La CIN guida la progressione del tumore, in parte attraverso la generazione di eterogeneità del numero di copie genomiche, che funge da substrato per la selezione naturale2,4,8,9,10. La CIN è associata a metastasi11, resistenza terapeutica12 ed evasione immunitaria13,14 ed è il risultato dell'errata segregazione dei cromosomi durante la mitosi15. Una caratteristica delle cellule tumorali con CIN è la presenza di cromosomi in ritardo nell'anafase15. I cromosomi disgregati finiscono spesso nei micronuclei, che hanno involucri soggetti a rottura, esponendo il loro contenuto genomico al citosol6,11,16,17. Il diffuso danno al DNA derivante da tale rottura può catalizzare anomalie genomiche, inclusi complessi riarrangiamenti cromosomici noti come cromotripsi18,19. I cromosomi incapsulati nei micronuclei sono spesso totalmente o parzialmente reintegrati nel nucleo primario dopo la mitosi e come tali possono propagare le anomalie genetiche acquisite, mentre si trovano nel micronucleo, alle cellule figlie18,19. In contrasto con le ramificazioni genomiche della missegregazione cromosomica, si sa poco sugli effetti del transito cromosomico nei micronuclei sull'integrità del paesaggio epigenetico.

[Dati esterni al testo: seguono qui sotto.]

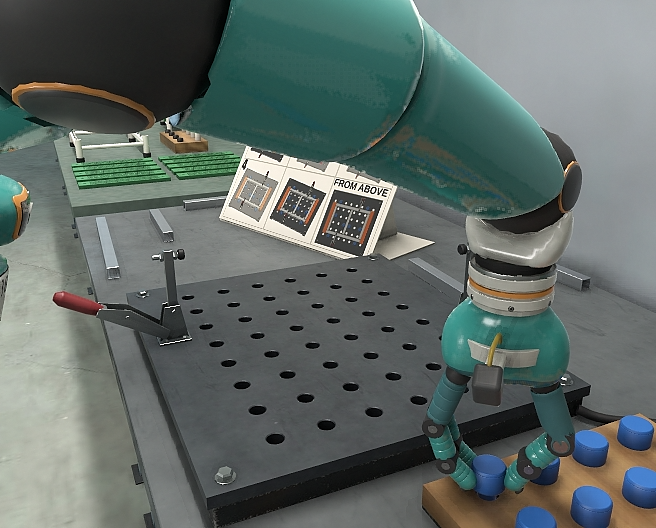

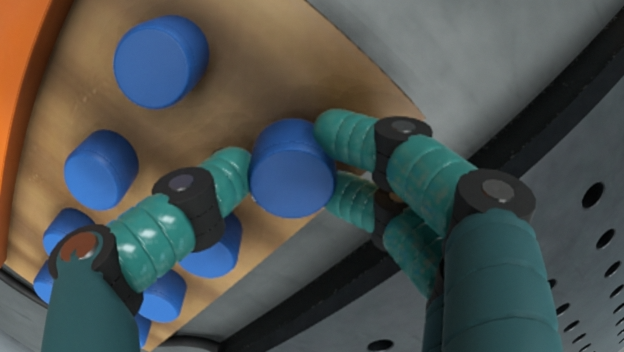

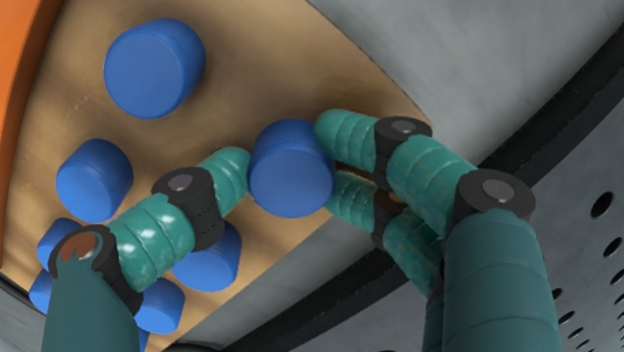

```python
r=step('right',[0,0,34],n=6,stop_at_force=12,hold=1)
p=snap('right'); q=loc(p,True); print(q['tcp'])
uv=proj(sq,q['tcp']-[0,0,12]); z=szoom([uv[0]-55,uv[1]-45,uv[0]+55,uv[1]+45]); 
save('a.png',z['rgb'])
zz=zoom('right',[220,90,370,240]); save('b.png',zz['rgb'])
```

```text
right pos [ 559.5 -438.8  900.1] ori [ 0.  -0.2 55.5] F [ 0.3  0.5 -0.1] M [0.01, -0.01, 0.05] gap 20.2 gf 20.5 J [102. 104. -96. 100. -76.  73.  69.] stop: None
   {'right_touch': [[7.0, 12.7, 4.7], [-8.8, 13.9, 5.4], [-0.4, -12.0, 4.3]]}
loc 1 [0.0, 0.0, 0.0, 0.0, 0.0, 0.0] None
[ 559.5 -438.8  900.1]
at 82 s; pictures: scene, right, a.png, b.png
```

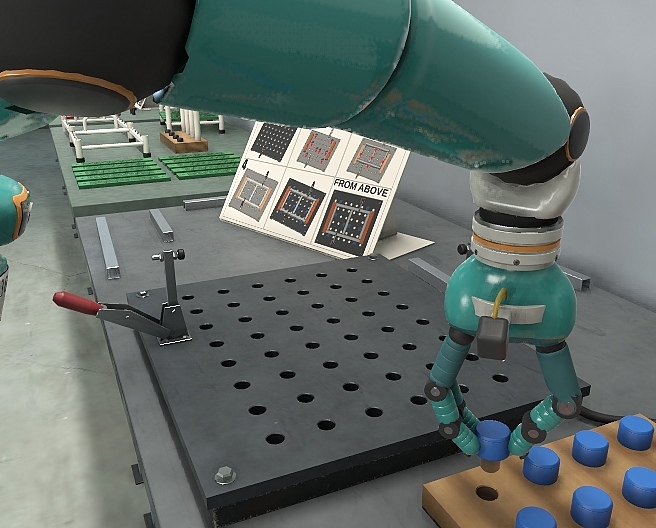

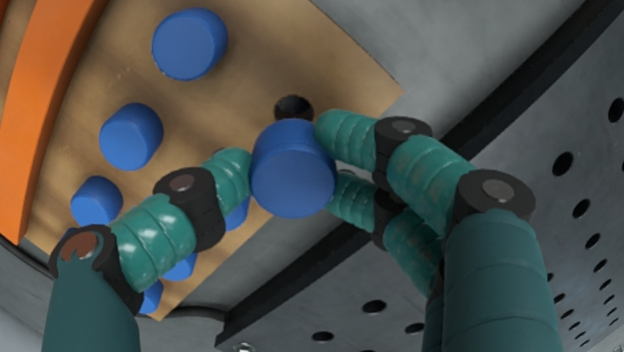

Per determinare le conseguenze epigenetiche del sequestro cromosomico nei micronuclei, abbiamo utilizzato la microscopia a immunofluorescenza per valutare lo stato dei PTM istonici canonici nelle cellule epiteliali mammarie umane non trasformate (MCF10A), nelle cellule epiteliali pigmentate retiniche immortalate con telomerasi (RPE-1), cellule di cancro ovarico sieroso di grado (HGSOC) (OVCAR-3) e cellule di cancro al seno triplo negativo sia umane che murine (MDA-MB-231 e 4T1, rispettivamente). Abbiamo osservato differenze sostanziali nella distribuzione dei PTM istonici confrontando nuclei primari e micronuclei. I micronuclei presentavano riduzioni del segno di attivazione trascrizionale, l'acetilazione della lisina, in più residui lungo la coda dell'istone H3 (H3K9ac, H3K27ac e, in misura minore, H3K14ac, che veniva perso solo nelle cellule tumorali). Inoltre, i due siti canonici di ubiquitinazione sugli istoni, la mono-ubiquitinazione repressiva dell'istone H2A (H2AK119ub) e la mono-ubiquitinazione gene-corpo-specifica dell'istone H2B (H2BK120ub), hanno mostrato riduzioni sostanziali, con una perdita quasi completa di H2BK120ub ( Fig. 1a,b e dati estesi Fig. 1a,b). Le modifiche ai modelli PTM dell'istone nei micronuclei sono state notevolmente conservate tra le cellule non trasformate e derivate dal cancro, nonché tra le specie, indipendentemente dalla velocità basale della formazione dei micronuclei (Fig. 1b e Dati estesi Fig. 1b, c). Sebbene alcuni importanti eventi di metilazione della lisina sull'istone H3 siano stati preservati nei micronuclei, altri, come H3K9me3, H3K27me3 e H3K36me3, sono stati arricchiti (Dati estesi Fig. 1d). Il trattamento con l'inibitore della pan-istone deacetilasi (HDAC) vorinostat ha portato al ripristino quasi completo dei segnali H3K9ac, H3K14ac e H3K27ac nei micronuclei, mentre il trattamento con l'inibitore EZH2 GSK126 ha portato a una riduzione dell'intensità della colorazione H3K27me3 (Fig. 1c e Dati estesi Fig. 2a–e). Questi cambiamenti nei PTM degli istoni indicano un equilibrio alterato degli enzimi che modificano gli istoni, molti dei quali sono risultati assenti nei micronuclei (Dati estesi Fig. 2f-h). Inoltre, abbiamo osservato una ridotta fosforilazione della subunità B1 (RPB1) dell'RNA polimerasi II nei micronuclei rispetto ai nuclei primari, suggerendo una ridotta attività trascrizionale (Dati estesi Fig. 2i,j).